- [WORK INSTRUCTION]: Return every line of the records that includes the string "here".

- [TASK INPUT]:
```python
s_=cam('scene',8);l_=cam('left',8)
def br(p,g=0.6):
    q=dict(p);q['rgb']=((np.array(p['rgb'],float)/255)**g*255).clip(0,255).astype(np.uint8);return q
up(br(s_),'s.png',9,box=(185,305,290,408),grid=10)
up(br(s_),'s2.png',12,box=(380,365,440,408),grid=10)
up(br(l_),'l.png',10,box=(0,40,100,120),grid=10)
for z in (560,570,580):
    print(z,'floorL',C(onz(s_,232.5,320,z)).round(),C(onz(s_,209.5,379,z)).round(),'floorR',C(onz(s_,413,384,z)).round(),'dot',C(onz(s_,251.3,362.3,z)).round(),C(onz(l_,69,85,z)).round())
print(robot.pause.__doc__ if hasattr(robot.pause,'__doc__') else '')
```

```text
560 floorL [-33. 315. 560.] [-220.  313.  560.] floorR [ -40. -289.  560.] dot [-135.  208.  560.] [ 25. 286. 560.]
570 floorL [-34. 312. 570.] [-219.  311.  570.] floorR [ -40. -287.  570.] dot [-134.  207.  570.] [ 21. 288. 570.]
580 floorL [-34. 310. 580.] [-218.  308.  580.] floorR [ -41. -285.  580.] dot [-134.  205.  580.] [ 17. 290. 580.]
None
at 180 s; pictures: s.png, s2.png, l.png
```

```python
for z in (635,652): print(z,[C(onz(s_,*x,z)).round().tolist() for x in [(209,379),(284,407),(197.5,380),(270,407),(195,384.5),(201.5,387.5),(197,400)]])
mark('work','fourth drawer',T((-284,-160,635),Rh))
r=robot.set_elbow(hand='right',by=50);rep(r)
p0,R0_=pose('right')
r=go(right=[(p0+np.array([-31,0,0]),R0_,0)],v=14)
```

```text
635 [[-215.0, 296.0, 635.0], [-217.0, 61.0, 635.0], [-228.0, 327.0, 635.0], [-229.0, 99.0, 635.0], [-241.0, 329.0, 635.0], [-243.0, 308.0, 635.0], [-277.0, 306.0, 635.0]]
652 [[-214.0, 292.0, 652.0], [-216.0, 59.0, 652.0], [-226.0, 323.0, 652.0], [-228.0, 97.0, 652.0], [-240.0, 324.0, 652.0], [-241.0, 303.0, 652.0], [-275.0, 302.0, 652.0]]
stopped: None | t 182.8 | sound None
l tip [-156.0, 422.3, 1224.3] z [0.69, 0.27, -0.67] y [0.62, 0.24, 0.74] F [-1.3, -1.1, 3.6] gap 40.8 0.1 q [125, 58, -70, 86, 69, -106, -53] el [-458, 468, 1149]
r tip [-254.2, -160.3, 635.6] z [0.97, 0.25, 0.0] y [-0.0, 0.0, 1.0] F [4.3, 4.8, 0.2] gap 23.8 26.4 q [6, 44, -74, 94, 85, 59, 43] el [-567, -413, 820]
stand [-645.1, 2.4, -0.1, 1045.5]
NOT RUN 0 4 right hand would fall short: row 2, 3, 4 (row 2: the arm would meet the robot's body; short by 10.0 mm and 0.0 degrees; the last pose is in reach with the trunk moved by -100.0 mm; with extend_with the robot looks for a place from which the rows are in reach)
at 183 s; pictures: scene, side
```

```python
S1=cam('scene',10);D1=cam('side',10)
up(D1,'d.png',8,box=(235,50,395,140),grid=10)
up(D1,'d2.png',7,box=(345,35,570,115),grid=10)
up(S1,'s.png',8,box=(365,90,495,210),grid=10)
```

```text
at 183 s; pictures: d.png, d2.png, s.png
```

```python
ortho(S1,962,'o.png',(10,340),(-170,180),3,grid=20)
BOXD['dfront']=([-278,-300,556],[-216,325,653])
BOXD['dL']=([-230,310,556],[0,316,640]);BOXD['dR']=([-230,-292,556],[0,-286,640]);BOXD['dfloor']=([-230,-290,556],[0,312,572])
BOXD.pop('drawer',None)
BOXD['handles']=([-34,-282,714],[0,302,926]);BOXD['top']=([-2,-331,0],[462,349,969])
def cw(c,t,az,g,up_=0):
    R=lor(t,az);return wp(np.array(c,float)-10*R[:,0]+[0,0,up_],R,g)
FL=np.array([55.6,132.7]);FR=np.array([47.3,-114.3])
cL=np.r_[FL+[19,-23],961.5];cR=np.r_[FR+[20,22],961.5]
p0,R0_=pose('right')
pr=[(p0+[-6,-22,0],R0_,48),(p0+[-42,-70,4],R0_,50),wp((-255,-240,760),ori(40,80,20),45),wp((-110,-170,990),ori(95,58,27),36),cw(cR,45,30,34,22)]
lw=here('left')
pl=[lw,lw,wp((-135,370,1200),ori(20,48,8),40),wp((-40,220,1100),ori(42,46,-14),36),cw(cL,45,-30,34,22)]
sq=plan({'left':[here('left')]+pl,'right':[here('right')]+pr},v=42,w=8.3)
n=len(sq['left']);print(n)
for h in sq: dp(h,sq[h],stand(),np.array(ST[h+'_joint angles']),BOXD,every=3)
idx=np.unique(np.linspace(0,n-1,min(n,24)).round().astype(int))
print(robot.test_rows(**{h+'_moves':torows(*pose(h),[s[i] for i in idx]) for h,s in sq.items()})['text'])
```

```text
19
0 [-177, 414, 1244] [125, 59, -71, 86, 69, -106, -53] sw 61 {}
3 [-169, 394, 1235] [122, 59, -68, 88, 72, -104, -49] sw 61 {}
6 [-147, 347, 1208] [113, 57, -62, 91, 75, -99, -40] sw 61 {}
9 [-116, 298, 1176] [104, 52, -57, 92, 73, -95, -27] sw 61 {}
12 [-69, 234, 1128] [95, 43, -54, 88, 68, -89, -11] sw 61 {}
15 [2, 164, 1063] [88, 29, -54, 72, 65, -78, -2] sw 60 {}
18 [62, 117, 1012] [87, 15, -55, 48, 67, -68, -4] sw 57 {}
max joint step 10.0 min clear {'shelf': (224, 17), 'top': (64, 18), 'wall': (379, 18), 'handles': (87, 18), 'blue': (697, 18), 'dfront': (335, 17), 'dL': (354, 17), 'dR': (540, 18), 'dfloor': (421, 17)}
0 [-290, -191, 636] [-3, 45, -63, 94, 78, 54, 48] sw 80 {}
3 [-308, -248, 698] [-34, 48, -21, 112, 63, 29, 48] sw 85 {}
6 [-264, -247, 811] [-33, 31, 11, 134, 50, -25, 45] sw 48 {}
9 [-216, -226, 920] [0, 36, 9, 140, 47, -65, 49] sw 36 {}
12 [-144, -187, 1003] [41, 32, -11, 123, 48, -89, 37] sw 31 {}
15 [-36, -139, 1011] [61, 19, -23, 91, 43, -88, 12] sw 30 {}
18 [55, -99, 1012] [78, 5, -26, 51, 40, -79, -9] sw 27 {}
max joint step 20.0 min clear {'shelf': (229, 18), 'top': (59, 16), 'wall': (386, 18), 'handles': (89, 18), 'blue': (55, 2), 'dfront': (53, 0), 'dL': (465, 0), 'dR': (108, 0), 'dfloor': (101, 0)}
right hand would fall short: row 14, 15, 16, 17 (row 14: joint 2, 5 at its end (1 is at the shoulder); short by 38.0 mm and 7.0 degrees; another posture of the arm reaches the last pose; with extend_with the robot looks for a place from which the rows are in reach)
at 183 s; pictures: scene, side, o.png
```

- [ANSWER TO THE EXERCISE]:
lw=here('left')
sq=plan({'left':[here('left')]+pl,'right':[here('right')]+pr},v=42,w=8.3)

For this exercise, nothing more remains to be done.